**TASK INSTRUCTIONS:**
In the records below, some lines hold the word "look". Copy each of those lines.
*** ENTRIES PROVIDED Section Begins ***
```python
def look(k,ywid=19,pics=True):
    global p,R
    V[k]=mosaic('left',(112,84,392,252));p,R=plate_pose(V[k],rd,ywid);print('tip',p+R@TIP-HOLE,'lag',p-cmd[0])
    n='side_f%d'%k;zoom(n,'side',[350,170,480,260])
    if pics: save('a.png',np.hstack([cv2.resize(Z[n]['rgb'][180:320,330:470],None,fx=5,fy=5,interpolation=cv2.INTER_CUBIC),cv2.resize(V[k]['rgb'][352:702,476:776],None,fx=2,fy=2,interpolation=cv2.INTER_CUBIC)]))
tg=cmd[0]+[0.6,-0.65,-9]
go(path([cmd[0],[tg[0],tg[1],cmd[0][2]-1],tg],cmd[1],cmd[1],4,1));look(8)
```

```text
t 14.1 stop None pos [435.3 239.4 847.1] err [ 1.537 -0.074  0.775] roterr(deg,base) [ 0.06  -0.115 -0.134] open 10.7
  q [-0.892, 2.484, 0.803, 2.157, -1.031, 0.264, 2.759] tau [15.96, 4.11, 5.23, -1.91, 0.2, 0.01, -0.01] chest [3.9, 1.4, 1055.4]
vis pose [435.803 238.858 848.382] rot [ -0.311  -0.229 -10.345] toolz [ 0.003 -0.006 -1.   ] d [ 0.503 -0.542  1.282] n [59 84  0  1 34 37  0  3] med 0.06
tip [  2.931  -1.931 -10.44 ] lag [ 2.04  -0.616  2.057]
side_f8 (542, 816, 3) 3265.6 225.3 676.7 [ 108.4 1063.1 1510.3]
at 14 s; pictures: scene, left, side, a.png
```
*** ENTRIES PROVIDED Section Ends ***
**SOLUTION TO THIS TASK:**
def look(k,ywid=19,pics=True):
go(path([cmd[0],[tg[0],tg[1],cmd[0][2]-1],tg],cmd[1],cmd[1],4,1));look(8)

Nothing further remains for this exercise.